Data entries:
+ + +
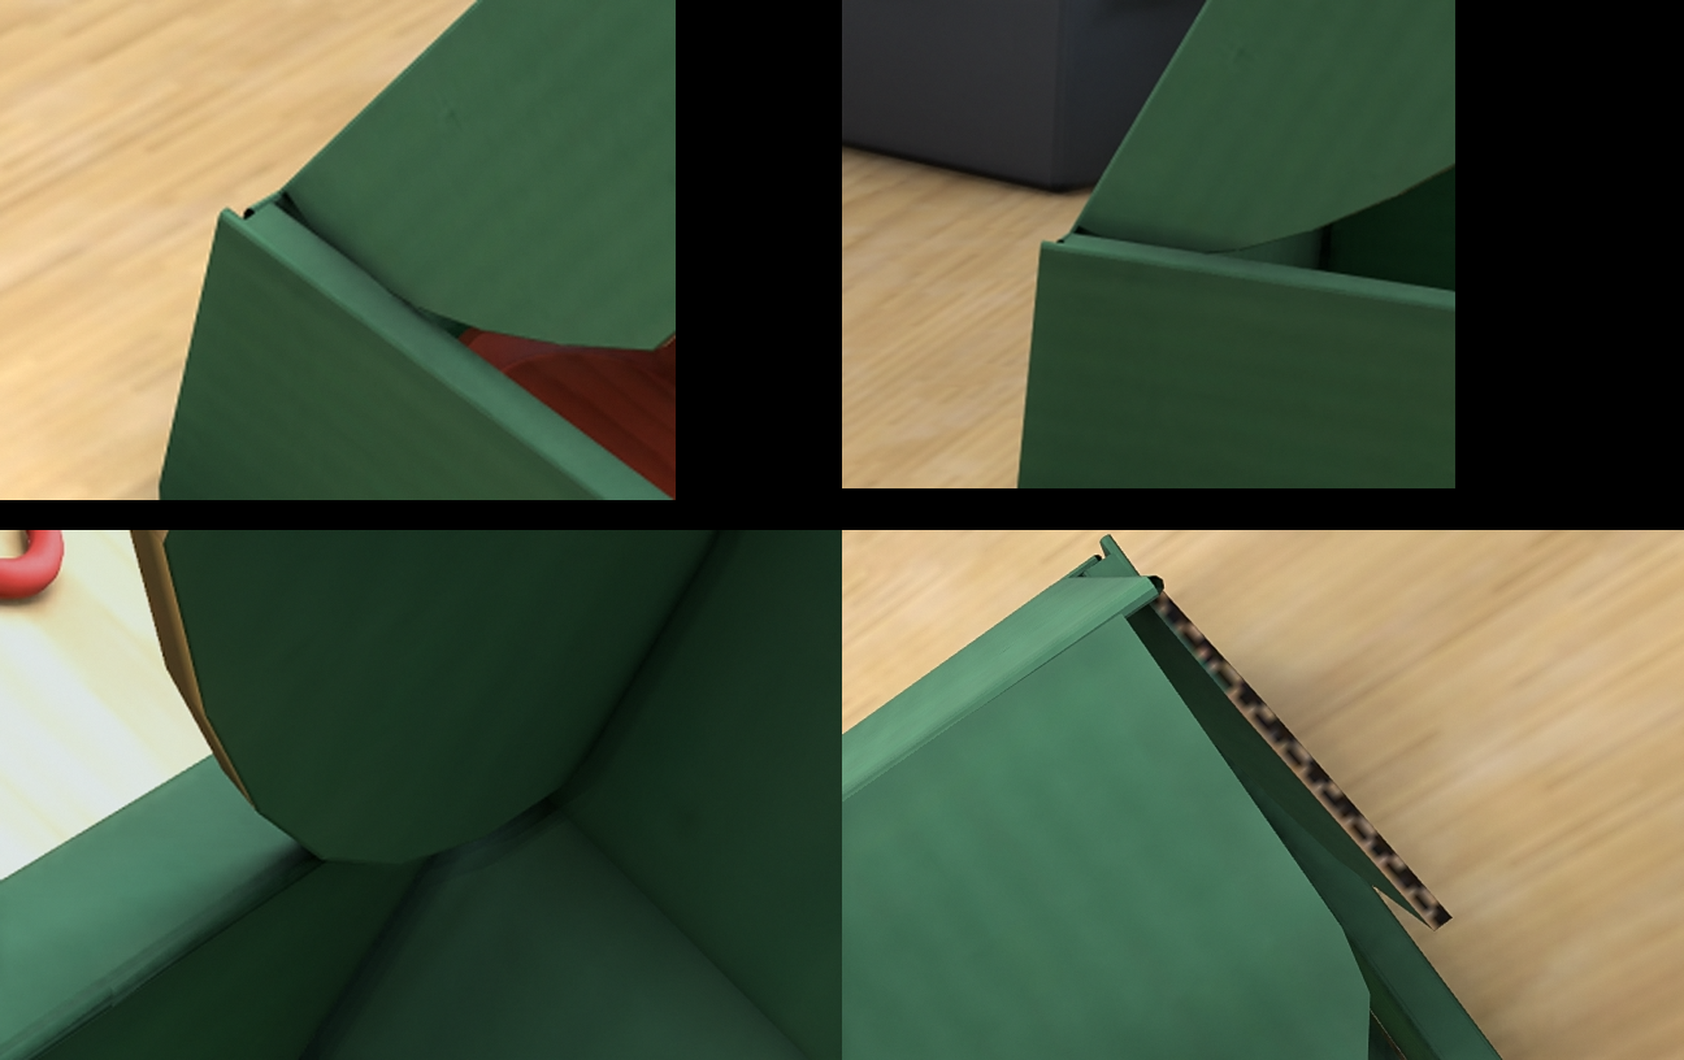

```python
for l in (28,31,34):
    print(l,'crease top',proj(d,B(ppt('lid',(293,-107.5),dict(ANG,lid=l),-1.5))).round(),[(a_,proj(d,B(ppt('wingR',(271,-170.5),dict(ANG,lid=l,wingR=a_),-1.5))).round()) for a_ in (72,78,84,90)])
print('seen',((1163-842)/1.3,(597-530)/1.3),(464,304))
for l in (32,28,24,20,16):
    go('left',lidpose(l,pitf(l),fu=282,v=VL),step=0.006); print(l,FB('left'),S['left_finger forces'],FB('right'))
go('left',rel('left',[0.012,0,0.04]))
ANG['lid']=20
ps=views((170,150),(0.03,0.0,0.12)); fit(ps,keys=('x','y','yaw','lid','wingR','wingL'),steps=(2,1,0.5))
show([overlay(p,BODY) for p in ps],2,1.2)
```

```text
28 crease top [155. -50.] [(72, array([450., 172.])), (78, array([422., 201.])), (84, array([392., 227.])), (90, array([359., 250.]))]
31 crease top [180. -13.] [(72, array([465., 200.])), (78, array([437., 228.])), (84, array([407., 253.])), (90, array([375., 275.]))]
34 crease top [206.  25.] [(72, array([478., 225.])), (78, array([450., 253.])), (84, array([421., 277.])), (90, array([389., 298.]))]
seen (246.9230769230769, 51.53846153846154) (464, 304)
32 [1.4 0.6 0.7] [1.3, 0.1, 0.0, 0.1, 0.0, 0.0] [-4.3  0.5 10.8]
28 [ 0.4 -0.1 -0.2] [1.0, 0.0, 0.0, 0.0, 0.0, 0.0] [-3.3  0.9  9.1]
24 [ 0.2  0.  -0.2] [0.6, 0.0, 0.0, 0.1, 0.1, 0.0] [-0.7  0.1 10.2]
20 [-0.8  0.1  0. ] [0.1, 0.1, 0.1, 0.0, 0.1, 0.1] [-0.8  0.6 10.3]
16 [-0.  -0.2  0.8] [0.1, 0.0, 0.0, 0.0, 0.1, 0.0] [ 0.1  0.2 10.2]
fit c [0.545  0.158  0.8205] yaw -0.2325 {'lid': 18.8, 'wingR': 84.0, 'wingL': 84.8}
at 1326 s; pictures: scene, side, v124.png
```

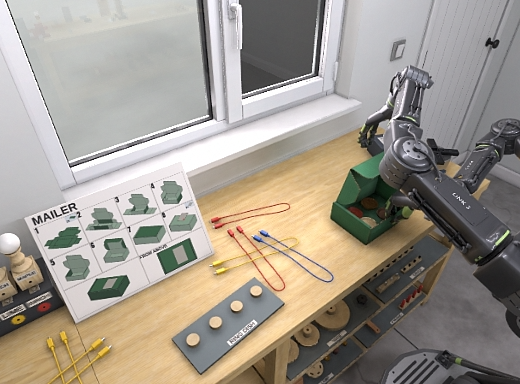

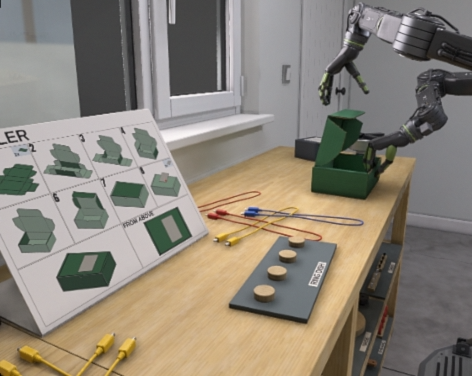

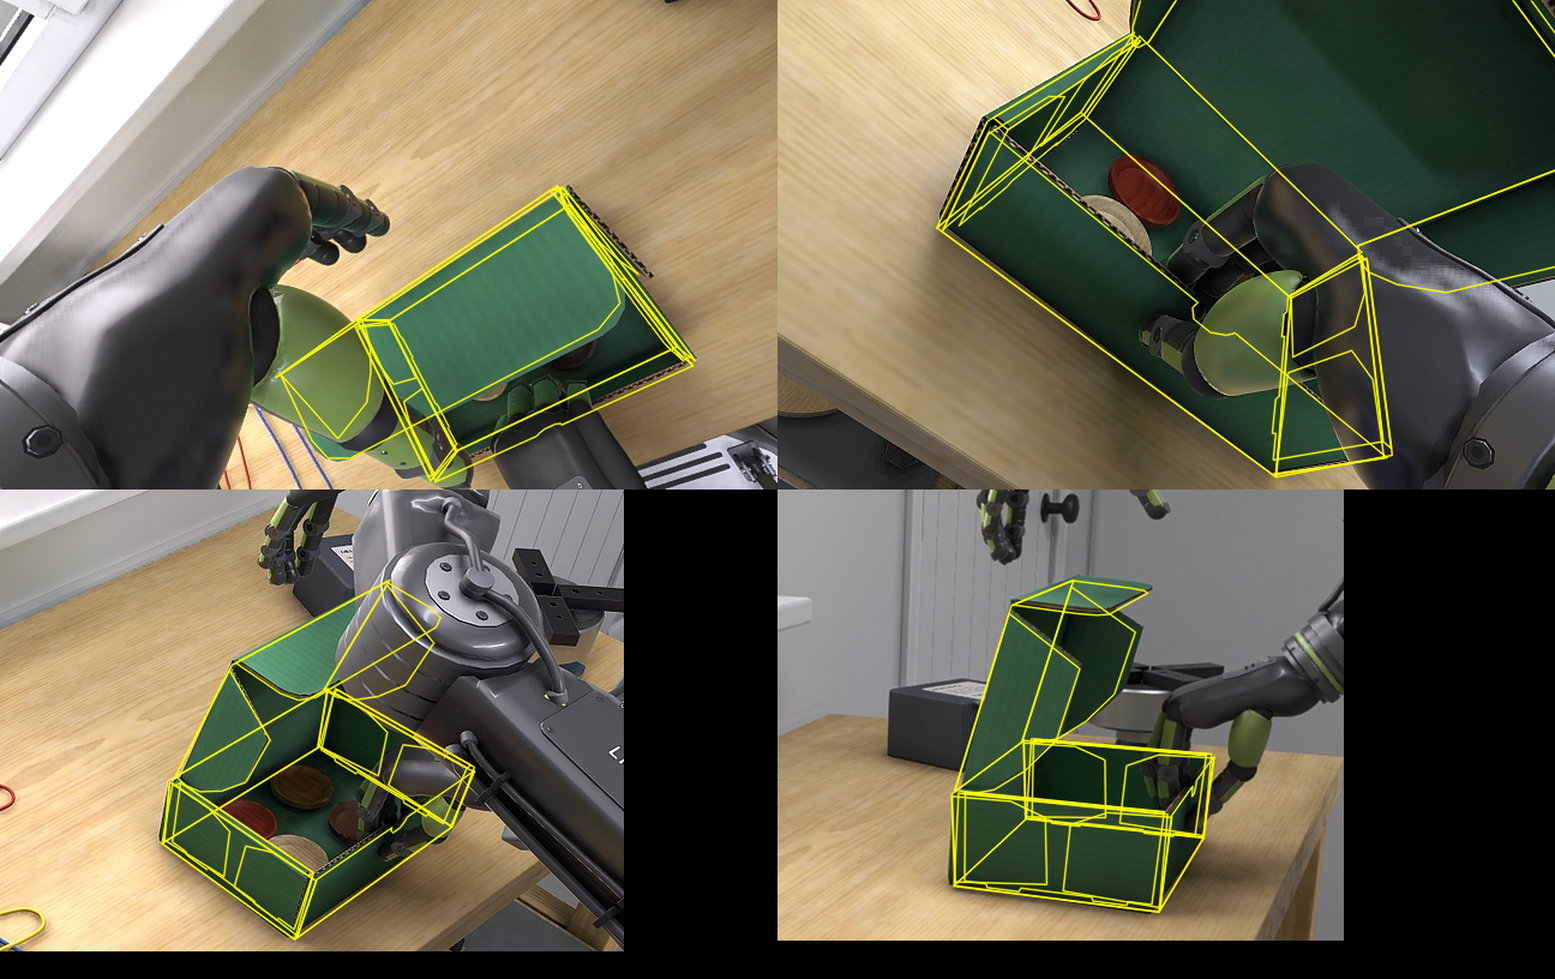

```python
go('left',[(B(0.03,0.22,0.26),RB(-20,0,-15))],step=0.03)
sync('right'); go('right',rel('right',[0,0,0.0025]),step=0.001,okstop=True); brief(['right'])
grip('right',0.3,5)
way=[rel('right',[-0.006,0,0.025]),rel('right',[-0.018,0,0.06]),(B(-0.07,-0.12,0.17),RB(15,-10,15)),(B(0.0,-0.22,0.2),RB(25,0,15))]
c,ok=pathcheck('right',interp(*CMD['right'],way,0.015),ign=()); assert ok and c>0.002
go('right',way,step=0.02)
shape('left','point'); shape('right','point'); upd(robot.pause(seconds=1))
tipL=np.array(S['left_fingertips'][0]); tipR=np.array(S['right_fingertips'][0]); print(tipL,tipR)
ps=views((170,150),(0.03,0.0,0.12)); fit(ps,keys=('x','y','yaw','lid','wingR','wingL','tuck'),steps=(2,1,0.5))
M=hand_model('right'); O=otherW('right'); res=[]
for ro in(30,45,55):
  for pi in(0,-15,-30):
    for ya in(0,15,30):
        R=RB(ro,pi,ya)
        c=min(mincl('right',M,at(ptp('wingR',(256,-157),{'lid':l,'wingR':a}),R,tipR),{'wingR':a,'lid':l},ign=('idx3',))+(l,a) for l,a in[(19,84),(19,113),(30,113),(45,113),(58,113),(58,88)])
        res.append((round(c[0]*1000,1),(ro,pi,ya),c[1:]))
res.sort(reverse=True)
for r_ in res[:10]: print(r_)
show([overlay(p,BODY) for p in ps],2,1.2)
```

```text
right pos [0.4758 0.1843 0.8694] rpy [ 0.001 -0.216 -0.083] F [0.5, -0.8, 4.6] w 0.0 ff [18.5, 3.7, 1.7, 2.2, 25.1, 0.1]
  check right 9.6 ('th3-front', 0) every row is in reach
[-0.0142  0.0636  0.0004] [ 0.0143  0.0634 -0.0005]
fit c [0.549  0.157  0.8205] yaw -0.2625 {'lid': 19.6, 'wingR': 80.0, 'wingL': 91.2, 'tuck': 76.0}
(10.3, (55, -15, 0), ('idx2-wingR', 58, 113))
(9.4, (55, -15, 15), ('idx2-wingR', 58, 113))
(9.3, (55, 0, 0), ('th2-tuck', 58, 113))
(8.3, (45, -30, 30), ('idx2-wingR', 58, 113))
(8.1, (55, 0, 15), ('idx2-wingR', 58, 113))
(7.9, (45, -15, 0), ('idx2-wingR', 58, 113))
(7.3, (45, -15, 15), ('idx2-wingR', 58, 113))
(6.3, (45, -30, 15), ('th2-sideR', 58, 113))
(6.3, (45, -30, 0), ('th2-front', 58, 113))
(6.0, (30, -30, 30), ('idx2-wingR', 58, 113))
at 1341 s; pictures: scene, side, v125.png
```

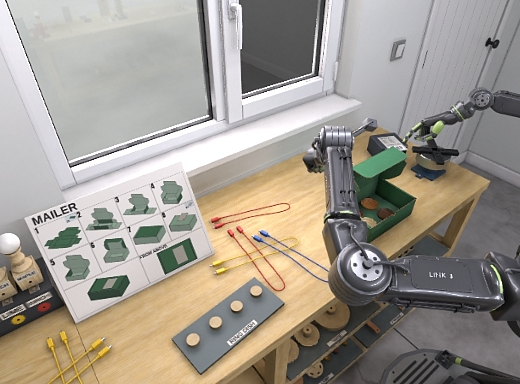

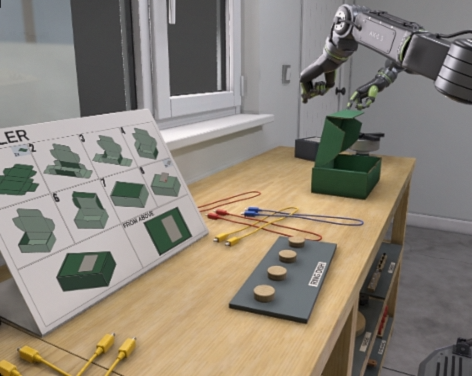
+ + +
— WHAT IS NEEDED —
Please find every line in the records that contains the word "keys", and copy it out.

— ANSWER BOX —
ps=views((170,150),(0.03,0.0,0.12)); fit(ps,keys=('x','y','yaw','lid','wingR','wingL'),steps=(2,1,0.5))
ps=views((170,150),(0.03,0.0,0.12)); fit(ps,keys=('x','y','yaw','lid','wingR','wingL','tuck'),steps=(2,1,0.5))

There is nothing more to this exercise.